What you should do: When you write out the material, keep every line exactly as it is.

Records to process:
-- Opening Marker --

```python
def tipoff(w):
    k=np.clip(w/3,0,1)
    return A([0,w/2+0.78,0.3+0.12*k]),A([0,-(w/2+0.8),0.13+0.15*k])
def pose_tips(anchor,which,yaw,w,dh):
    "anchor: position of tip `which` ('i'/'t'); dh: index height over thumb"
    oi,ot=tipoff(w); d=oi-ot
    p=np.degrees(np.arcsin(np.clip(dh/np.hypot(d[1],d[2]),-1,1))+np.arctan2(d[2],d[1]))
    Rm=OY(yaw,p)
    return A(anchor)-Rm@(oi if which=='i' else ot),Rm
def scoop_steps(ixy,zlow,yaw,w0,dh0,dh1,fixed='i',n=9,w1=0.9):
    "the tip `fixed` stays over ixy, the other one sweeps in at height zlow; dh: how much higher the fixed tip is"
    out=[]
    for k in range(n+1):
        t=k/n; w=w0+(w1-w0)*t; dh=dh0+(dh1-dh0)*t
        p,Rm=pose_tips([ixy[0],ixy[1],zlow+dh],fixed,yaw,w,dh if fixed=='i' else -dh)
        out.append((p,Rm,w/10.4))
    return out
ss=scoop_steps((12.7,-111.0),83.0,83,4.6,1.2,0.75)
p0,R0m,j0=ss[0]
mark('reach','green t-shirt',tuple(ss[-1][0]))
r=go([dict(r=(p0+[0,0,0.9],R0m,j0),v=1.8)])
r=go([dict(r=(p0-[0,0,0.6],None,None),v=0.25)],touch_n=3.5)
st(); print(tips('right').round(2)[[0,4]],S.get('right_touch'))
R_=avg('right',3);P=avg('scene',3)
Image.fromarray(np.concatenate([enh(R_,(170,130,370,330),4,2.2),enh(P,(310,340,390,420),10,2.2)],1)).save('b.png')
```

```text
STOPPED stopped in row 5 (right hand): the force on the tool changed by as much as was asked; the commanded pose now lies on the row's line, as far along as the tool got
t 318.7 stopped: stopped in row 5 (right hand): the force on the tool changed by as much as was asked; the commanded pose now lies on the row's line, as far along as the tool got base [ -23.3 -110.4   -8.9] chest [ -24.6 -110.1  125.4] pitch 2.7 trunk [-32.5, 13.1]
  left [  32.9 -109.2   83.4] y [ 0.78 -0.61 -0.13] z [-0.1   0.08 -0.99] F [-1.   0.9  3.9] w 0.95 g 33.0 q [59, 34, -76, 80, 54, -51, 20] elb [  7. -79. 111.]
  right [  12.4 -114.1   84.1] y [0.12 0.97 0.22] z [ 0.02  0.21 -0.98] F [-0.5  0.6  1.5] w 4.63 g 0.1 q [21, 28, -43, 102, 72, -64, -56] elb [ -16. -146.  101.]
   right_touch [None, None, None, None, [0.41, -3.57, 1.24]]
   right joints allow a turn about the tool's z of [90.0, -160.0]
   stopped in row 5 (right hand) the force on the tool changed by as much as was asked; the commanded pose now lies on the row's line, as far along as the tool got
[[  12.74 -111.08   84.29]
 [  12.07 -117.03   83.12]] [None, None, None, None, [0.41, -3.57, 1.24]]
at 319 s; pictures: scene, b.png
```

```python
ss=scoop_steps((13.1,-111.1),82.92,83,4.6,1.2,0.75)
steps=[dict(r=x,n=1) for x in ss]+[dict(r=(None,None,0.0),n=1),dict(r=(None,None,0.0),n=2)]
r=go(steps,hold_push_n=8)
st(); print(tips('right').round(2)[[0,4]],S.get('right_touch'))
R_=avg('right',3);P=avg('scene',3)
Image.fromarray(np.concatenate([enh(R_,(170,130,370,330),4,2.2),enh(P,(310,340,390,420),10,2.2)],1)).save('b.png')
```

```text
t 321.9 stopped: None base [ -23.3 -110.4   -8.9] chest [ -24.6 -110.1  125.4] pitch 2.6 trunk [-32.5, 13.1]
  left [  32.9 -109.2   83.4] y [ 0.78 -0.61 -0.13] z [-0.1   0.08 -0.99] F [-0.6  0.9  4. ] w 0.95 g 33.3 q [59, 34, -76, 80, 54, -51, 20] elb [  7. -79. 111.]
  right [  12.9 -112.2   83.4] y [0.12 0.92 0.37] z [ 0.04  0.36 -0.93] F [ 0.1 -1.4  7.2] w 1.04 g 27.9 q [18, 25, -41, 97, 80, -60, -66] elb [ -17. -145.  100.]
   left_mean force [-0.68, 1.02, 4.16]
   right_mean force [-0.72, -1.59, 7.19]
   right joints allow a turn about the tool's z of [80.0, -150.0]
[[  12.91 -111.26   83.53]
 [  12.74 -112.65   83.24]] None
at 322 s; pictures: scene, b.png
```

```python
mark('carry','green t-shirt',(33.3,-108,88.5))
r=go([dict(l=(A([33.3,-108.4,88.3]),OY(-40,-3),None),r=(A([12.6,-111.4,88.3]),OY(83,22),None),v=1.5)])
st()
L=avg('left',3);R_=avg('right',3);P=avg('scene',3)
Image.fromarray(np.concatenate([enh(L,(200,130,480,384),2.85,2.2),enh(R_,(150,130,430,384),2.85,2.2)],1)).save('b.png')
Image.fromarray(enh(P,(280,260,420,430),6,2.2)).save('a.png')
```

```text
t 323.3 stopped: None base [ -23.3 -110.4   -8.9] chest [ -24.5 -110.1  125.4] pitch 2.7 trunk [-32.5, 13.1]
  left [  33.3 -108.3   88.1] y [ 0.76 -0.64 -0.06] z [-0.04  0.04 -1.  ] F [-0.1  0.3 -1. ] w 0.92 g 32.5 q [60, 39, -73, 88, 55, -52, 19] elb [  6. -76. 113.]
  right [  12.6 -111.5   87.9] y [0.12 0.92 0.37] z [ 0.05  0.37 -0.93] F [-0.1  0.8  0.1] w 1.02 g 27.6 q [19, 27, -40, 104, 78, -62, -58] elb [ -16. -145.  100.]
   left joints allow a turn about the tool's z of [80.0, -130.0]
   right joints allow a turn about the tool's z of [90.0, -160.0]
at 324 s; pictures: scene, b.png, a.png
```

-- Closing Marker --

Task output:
```python
def tipoff(w):
    k=np.clip(w/3,0,1)
    return A([0,w/2+0.78,0.3+0.12*k]),A([0,-(w/2+0.8),0.13+0.15*k])
def pose_tips(anchor,which,yaw,w,dh):
    "anchor: position of tip `which` ('i'/'t'); dh: index height over thumb"
    oi,ot=tipoff(w); d=oi-ot
    p=np.degrees(np.arcsin(np.clip(dh/np.hypot(d[1],d[2]),-1,1))+np.arctan2(d[2],d[1]))
    Rm=OY(yaw,p)
    return A(anchor)-Rm@(oi if which=='i' else ot),Rm
def scoop_steps(ixy,zlow,yaw,w0,dh0,dh1,fixed='i',n=9,w1=0.9):
    "the tip `fixed` stays over ixy, the other one sweeps in at height zlow; dh: how much higher the fixed tip is"
    out=[]
    for k in range(n+1):
        t=k/n; w=w0+(w1-w0)*t; dh=dh0+(dh1-dh0)*t
        p,Rm=pose_tips([ixy[0],ixy[1],zlow+dh],fixed,yaw,w,dh if fixed=='i' else -dh)
        out.append((p,Rm,w/10.4))
    return out
ss=scoop_steps((12.7,-111.0),83.0,83,4.6,1.2,0.75)
p0,R0m,j0=ss[0]
mark('reach','green t-shirt',tuple(ss[-1][0]))
r=go([dict(r=(p0+[0,0,0.9],R0m,j0),v=1.8)])
r=go([dict(r=(p0-[0,0,0.6],None,None),v=0.25)],touch_n=3.5)
st(); print(tips('right').round(2)[[0,4]],S.get('right_touch'))
R_=avg('right',3);P=avg('scene',3)
Image.fromarray(np.concatenate([enh(R_,(170,130,370,330),4,2.2),enh(P,(310,340,390,420),10,2.2)],1)).save('b.png')
```

```text
STOPPED stopped in row 5 (right hand): the force on the tool changed by as much as was asked; the commanded pose now lies on the row's line, as far along as the tool got
t 318.7 stopped: stopped in row 5 (right hand): the force on the tool changed by as much as was asked; the commanded pose now lies on the row's line, as far along as the tool got base [ -23.3 -110.4   -8.9] chest [ -24.6 -110.1  125.4] pitch 2.7 trunk [-32.5, 13.1]
  left [  32.9 -109.2   83.4] y [ 0.78 -0.61 -0.13] z [-0.1   0.08 -0.99] F [-1.   0.9  3.9] w 0.95 g 33.0 q [59, 34, -76, 80, 54, -51, 20] elb [  7. -79. 111.]
  right [  12.4 -114.1   84.1] y [0.12 0.97 0.22] z [ 0.02  0.21 -0.98] F [-0.5  0.6  1.5] w 4.63 g 0.1 q [21, 28, -43, 102, 72, -64, -56] elb [ -16. -146.  101.]
   right_touch [None, None, None, None, [0.41, -3.57, 1.24]]
   right joints allow a turn about the tool's z of [90.0, -160.0]
   stopped in row 5 (right hand) the force on the tool changed by as much as was asked; the commanded pose now lies on the row's line, as far along as the tool got
[[  12.74 -111.08   84.29]
 [  12.07 -117.03   83.12]] [None, None, None, None, [0.41, -3.57, 1.24]]
at 319 s; pictures: scene, b.png
```

```python
ss=scoop_steps((13.1,-111.1),82.92,83,4.6,1.2,0.75)
steps=[dict(r=x,n=1) for x in ss]+[dict(r=(None,None,0.0),n=1),dict(r=(None,None,0.0),n=2)]
r=go(steps,hold_push_n=8)
st(); print(tips('right').round(2)[[0,4]],S.get('right_touch'))
R_=avg('right',3);P=avg('scene',3)
Image.fromarray(np.concatenate([enh(R_,(170,130,370,330),4,2.2),enh(P,(310,340,390,420),10,2.2)],1)).save('b.png')
```

```text
t 321.9 stopped: None base [ -23.3 -110.4   -8.9] chest [ -24.6 -110.1  125.4] pitch 2.6 trunk [-32.5, 13.1]
  left [  32.9 -109.2   83.4] y [ 0.78 -0.61 -0.13] z [-0.1   0.08 -0.99] F [-0.6  0.9  4. ] w 0.95 g 33.3 q [59, 34, -76, 80, 54, -51, 20] elb [  7. -79. 111.]
  right [  12.9 -112.2   83.4] y [0.12 0.92 0.37] z [ 0.04  0.36 -0.93] F [ 0.1 -1.4  7.2] w 1.04 g 27.9 q [18, 25, -41, 97, 80, -60, -66] elb [ -17. -145.  100.]
   left_mean force [-0.68, 1.02, 4.16]
   right_mean force [-0.72, -1.59, 7.19]
   right joints allow a turn about the tool's z of [80.0, -150.0]
[[  12.91 -111.26   83.53]
 [  12.74 -112.65   83.24]] None
at 322 s; pictures: scene, b.png
```

```python
mark('carry','green t-shirt',(33.3,-108,88.5))
r=go([dict(l=(A([33.3,-108.4,88.3]),OY(-40,-3),None),r=(A([12.6,-111.4,88.3]),OY(83,22),None),v=1.5)])
st()
L=avg('left',3);R_=avg('right',3);P=avg('scene',3)
Image.fromarray(np.concatenate([enh(L,(200,130,480,384),2.85,2.2),enh(R_,(150,130,430,384),2.85,2.2)],1)).save('b.png')
Image.fromarray(enh(P,(280,260,420,430),6,2.2)).save('a.png')
```

```text
t 323.3 stopped: None base [ -23.3 -110.4   -8.9] chest [ -24.5 -110.1  125.4] pitch 2.7 trunk [-32.5, 13.1]
  left [  33.3 -108.3   88.1] y [ 0.76 -0.64 -0.06] z [-0.04  0.04 -1.  ] F [-0.1  0.3 -1. ] w 0.92 g 32.5 q [60, 39, -73, 88, 55, -52, 19] elb [  6. -76. 113.]
  right [  12.6 -111.5   87.9] y [0.12 0.92 0.37] z [ 0.05  0.37 -0.93] F [-0.1  0.8  0.1] w 1.02 g 27.6 q [19, 27, -40, 104, 78, -62, -58] elb [ -16. -145.  100.]
   left joints allow a turn about the tool's z of [80.0, -130.0]
   right joints allow a turn about the tool's z of [90.0, -160.0]
at 324 s; pictures: scene, b.png, a.png
```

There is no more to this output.